But not the one that left Bonnie's Hometown Grocery in Clinton on a Tuesday earlier this month. The truck carried 4,860 bulbs of Minnesota-grown garlic, loaded briskly that morning in the alley behind the store, back to Wadena to be sold to stores around the state.

The concept is called "backhauling" and it's been spearheaded by an alliance of the University of Minnesota, a garlic farm and grocery store in Big Stone County, and two grocery wholesalers as part of an experiment aimed at giving local farmers a way to get their produce onto grocery store shelves.

"After that last stop, that truck is empty and it's basically hauling air coming home," said Duke Harrison, head of transportation and warehousing for Mason Brothers, a grocery distributor in Wadena. "The idea of the project is, how do you utilize an existing freight network without having that high freight cost, because the transportation costs have been on the rise."

The garlic, which was grown and packed by Big Stone Garlic, ended up at Russ Davis Wholesale in Wadena, in a warehouse next door to Mason Brothers. Joe Ulrich, director of procurement for Russ Davis, said last week about 40 percent of the garlic had been sold to 25 grocery stores around the state.

The project is a boon to Big Stone Garlic, which is run by two families near Clinton. They've now sold out of this season's crop and will nearly double their planting next year.

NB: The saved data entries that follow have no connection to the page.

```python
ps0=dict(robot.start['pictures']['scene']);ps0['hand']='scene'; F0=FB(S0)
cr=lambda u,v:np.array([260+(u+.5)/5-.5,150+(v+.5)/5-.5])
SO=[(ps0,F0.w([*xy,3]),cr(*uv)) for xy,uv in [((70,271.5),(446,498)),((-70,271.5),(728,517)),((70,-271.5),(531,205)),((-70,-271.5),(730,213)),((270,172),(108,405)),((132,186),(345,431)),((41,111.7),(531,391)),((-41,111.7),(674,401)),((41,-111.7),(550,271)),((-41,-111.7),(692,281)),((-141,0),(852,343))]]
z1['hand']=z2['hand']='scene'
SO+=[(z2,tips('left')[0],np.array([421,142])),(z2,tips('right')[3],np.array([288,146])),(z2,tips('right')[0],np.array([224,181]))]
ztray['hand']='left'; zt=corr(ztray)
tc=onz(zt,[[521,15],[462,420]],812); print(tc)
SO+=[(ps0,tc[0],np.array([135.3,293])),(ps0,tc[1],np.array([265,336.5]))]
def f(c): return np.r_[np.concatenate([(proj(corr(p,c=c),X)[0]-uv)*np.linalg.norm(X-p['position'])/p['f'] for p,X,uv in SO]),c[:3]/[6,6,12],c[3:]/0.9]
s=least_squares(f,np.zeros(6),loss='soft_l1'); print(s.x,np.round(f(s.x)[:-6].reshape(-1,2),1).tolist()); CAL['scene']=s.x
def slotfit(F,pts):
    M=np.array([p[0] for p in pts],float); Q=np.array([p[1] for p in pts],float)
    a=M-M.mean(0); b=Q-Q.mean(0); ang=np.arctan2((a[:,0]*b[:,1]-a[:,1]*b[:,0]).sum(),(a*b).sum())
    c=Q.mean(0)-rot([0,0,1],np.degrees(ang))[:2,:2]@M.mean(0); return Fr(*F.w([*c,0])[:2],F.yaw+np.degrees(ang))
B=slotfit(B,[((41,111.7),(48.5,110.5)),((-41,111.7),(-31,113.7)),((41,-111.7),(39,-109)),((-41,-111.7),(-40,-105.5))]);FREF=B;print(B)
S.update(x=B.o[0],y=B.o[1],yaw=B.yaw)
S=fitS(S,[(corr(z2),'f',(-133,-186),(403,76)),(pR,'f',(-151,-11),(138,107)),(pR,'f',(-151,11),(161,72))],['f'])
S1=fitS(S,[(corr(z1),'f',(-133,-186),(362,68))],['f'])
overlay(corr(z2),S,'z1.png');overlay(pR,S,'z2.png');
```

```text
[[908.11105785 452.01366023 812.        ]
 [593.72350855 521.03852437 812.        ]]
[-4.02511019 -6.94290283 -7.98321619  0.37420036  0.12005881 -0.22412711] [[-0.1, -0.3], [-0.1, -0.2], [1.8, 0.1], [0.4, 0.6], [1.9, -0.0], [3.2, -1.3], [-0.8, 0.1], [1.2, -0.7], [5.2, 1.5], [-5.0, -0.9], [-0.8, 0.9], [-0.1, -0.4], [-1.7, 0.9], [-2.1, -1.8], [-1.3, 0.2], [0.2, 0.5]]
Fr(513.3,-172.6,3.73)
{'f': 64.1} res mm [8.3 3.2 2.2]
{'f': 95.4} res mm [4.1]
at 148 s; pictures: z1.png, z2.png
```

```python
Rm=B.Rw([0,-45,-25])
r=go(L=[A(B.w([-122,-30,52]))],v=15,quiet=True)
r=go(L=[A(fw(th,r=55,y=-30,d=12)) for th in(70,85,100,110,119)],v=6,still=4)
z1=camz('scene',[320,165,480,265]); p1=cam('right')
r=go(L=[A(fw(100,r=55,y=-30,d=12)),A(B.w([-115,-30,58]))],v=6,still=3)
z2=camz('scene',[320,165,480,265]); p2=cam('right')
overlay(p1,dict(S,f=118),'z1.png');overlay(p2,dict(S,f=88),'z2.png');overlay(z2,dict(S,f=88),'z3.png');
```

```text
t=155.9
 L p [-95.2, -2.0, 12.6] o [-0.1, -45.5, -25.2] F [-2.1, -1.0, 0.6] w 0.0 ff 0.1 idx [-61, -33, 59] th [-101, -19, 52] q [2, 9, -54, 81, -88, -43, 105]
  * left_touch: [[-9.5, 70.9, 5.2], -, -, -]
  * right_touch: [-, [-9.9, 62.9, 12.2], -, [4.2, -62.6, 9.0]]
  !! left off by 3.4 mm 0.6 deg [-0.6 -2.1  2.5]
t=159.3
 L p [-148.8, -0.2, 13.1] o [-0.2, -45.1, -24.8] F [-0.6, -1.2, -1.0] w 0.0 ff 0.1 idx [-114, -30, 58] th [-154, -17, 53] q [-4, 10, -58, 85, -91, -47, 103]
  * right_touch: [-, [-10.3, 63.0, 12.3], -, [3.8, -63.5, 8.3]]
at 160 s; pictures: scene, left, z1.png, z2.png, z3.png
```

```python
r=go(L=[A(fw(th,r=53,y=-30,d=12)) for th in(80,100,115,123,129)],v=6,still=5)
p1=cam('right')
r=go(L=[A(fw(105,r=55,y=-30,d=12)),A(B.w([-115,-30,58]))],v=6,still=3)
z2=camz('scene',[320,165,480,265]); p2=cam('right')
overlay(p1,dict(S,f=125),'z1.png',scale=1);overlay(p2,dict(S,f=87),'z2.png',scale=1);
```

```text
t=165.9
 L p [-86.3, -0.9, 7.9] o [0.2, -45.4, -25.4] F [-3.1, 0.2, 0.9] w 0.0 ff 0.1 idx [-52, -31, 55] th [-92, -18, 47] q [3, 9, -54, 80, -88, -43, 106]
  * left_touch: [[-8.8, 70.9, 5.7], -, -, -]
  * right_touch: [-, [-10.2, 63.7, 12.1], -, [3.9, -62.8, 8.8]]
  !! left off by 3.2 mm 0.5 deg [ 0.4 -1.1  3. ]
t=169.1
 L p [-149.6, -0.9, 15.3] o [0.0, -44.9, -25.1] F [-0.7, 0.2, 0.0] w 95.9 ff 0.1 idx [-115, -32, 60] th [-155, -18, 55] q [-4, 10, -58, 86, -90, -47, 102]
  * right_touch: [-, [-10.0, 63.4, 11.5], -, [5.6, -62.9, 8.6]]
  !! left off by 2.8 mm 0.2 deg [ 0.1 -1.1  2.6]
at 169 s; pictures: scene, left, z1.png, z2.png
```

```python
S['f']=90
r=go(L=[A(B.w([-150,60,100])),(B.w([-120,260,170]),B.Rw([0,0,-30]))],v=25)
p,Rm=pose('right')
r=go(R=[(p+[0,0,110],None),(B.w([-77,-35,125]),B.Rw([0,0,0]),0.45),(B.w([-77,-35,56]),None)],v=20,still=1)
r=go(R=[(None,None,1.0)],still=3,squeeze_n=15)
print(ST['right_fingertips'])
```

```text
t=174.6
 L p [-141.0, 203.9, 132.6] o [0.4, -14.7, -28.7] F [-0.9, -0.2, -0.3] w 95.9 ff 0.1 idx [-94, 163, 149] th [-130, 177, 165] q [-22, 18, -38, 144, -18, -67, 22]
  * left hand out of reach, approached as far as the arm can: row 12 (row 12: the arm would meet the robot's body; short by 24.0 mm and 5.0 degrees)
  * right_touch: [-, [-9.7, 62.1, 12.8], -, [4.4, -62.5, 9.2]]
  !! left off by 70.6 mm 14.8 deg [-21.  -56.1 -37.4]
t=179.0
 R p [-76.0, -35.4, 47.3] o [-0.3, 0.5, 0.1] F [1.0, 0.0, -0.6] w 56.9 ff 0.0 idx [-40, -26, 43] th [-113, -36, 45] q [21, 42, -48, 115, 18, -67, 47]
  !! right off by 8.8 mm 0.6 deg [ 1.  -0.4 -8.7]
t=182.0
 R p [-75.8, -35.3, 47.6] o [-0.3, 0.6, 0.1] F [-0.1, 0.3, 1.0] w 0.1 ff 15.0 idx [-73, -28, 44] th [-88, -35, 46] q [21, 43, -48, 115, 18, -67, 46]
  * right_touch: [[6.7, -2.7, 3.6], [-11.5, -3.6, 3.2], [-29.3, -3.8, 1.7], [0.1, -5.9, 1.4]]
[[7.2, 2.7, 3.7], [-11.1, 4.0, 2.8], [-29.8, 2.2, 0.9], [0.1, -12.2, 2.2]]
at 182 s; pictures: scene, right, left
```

But more importantly, it's a test to see if more types of Minnesota produce can hitch a free ride to grocery distributors on the tail end of rural grocery routes.

Small-town grocery stores are "the end of the global food supply" chain and it's not always pretty, said Kathy Draeger, who lives a few miles east of Clinton and is director of Regional Sustainable Development Partnerships at the University of Minnesota. Grocery stores receive produce after many miles of travel and it's rarely in the best condition.

"What if it was the opposite?" Draeger said. "What if these grocery stores were the point of entry for fresh, healthy local food into the supply chain, rather than the end of the road?"

Les and Jessica Olson and Russ Swenson, the owners of Big Stone Garlic, were up before the sun, sitting on the tailgate of a pickup at the Olsons' farm on the west shore of Artichoke Lake with the white boxes of garlic stacked behind them. The families cleaned and packed garlic the day before.

Draeger, who's been working on the backhaul project for more than two years, pulled up.

"Have you heard from the truck?" Les Olson asked.

"Yep, they'll be here at 6:55," Draeger said.

Timing and speed were critical, since Mason Brothers, which was running the truck, needed the garlic loaded in less than 15 minutes to avoid disrupting the driver's route.

When everyone arrived at Bonnie's Hometown Grocery that morning, the yellow truck with the white trailer was already out back. The driver, Jake Hauer, was busy and cheerful, pushing boxes of graham crackers, french onion dip and Miracle Whip down a little roller conveyor to Bonnie Carlson, who stacked them in the back aisle of her store.

Carlson seemed bemused by the project, of which she is a participant because her store is the cross-docking site.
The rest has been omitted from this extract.